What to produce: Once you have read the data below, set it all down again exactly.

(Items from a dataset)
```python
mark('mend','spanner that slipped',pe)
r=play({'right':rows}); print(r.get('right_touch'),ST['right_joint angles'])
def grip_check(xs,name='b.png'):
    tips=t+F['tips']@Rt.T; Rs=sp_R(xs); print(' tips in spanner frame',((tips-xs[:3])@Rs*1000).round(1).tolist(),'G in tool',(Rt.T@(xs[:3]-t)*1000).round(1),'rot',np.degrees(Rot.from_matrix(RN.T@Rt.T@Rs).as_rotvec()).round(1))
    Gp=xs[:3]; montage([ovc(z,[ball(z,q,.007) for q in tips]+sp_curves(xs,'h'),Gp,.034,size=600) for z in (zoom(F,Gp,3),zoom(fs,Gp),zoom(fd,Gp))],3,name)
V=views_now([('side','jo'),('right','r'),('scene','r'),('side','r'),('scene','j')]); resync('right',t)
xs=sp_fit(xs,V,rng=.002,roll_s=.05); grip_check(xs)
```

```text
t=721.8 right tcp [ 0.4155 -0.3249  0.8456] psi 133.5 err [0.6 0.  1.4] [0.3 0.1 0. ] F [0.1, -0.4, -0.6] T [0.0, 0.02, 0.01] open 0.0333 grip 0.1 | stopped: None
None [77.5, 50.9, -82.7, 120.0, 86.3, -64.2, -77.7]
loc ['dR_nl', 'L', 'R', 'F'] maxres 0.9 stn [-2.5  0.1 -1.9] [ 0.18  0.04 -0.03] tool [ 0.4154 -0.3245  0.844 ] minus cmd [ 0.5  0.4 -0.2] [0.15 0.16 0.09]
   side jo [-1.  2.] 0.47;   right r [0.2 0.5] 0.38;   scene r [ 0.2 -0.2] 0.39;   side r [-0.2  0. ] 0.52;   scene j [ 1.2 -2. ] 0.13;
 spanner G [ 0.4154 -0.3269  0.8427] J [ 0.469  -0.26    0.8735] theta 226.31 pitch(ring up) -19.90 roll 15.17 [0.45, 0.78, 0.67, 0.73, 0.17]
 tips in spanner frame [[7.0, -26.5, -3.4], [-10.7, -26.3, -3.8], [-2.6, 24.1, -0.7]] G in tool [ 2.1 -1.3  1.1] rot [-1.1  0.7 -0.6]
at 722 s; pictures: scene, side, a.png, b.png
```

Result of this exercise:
```python
mark('mend','spanner that slipped',pe)
r=play({'right':rows}); print(r.get('right_touch'),ST['right_joint angles'])
def grip_check(xs,name='b.png'):
    tips=t+F['tips']@Rt.T; Rs=sp_R(xs); print(' tips in spanner frame',((tips-xs[:3])@Rs*1000).round(1).tolist(),'G in tool',(Rt.T@(xs[:3]-t)*1000).round(1),'rot',np.degrees(Rot.from_matrix(RN.T@Rt.T@Rs).as_rotvec()).round(1))
    Gp=xs[:3]; montage([ovc(z,[ball(z,q,.007) for q in tips]+sp_curves(xs,'h'),Gp,.034,size=600) for z in (zoom(F,Gp,3),zoom(fs,Gp),zoom(fd,Gp))],3,name)
V=views_now([('side','jo'),('right','r'),('scene','r'),('side','r'),('scene','j')]); resync('right',t)
xs=sp_fit(xs,V,rng=.002,roll_s=.05); grip_check(xs)
```

```text
t=721.8 right tcp [ 0.4155 -0.3249  0.8456] psi 133.5 err [0.6 0.  1.4] [0.3 0.1 0. ] F [0.1, -0.4, -0.6] T [0.0, 0.02, 0.01] open 0.0333 grip 0.1 | stopped: None
None [77.5, 50.9, -82.7, 120.0, 86.3, -64.2, -77.7]
loc ['dR_nl', 'L', 'R', 'F'] maxres 0.9 stn [-2.5  0.1 -1.9] [ 0.18  0.04 -0.03] tool [ 0.4154 -0.3245  0.844 ] minus cmd [ 0.5  0.4 -0.2] [0.15 0.16 0.09]
   side jo [-1.  2.] 0.47;   right r [0.2 0.5] 0.38;   scene r [ 0.2 -0.2] 0.39;   side r [-0.2  0. ] 0.52;   scene j [ 1.2 -2. ] 0.13;
 spanner G [ 0.4154 -0.3269  0.8427] J [ 0.469  -0.26    0.8735] theta 226.31 pitch(ring up) -19.90 roll 15.17 [0.45, 0.78, 0.67, 0.73, 0.17]
 tips in spanner frame [[7.0, -26.5, -3.4], [-10.7, -26.3, -3.8], [-2.6, 24.1, -0.7]] G in tool [ 2.1 -1.3  1.1] rot [-1.1  0.7 -0.6]
at 722 s; pictures: scene, side, a.png, b.png
```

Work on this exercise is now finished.